Accompanied by guitar legend Jeff Beck, the inner city Dublin singer, now 35, showed she is ready for U.S prime time with an unbelievable performance.
May has struggled through 12 years of tough times before last night's crowning moment. During that period the blues singer has been unemployed and almost forgotten, but she has always come back. Last night was an extraordinary vindication.
She and her husband, Darrell Higham, built their own studio in London to record her album 'Love Tattoo' after every record label in the world had turned her down.
May instead sold it at her own sold-out shows in smaller venues. The record eventually came to the attention of rockabilly expert Jools Holland who booked her on his BBC show “Later with Jools Holland”.
Even at that it took a last minute cancellation for May to get on the show after some of the producers objected to giving the unknown Irish woman an opportunity.
Also performing on the show was the legendary Jeff Beck, who thought May was the best act he had heard in years. Suddenly the dam began to burst.
She appeared with Beck and Eric Clapton and as the opening act for Van Morrison. The record company offers began to flow in. The single from the album 'Johnny Got a Boom Boom' raced up the British charts and the album made no. 1. in Ireland. Then came the Grammy invitation. When Beck was nominated, he asked her to play live with him in Los Angeles.

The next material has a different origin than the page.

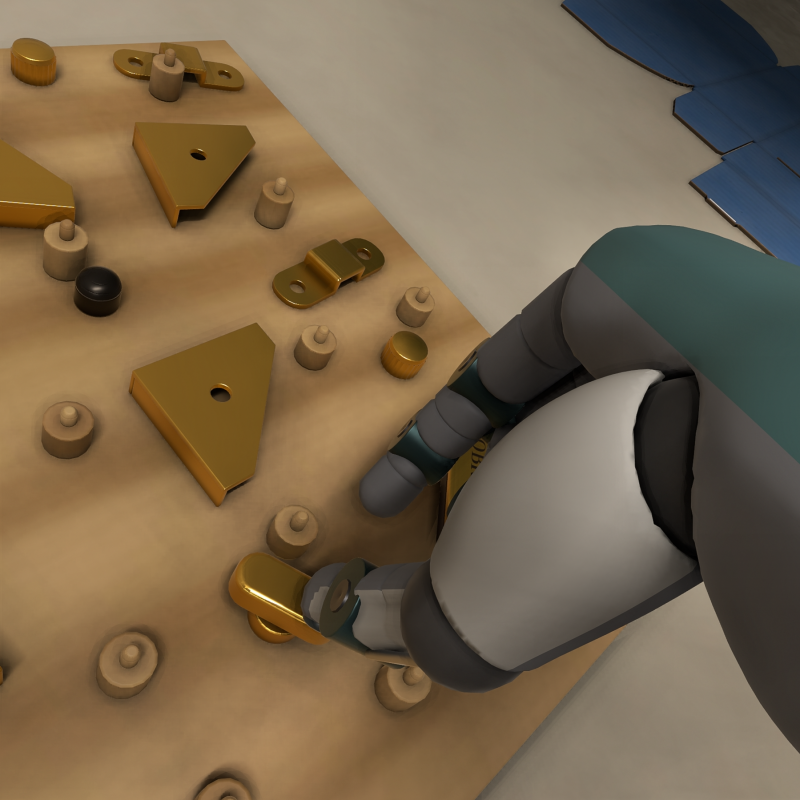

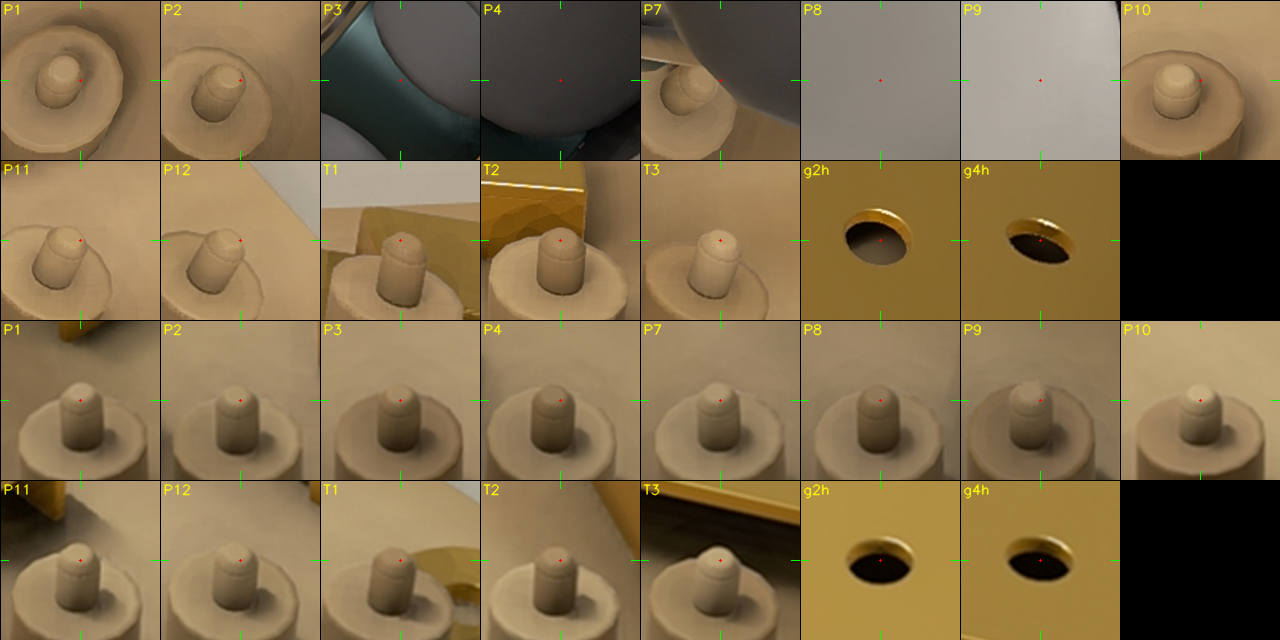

May has made it the tough way. She grew up in The Liberties one of Dublin's most deprived inner city neighborhoods and remembers stepping over junkies in her apartment building. She is the youngest of five children. Her mother formed a singing troupe that belted out all the Broadway classics and May was soon the star attraction, eventually focusing on rockabilly.
She moved to London in 1997 and met her husband there. What followed was ten years of trying to make the breakthrough, playing for a pittance at many clubs, honing her act, always waiting for the big break.
Now her record company is ready for a big promotional tour after her Grammy performance and a new album entitled 'Mayhem’ is in the works. She has become an overnight sensation after 12 years of dogged persistence and hard work.
Personally she is described as "great company. Imelda loves her frocks and dresses and her make-up but that’s just for her on-stage time where she needs to make an impression as a lead singer, she’s very down to earth, very normal and very proud of her Liberties background. It has been a struggle for her over the years and now that the album has taken off and things are happening for her she is very focused and has come to really understand how the music business works,” a friend told The Irish Times recently.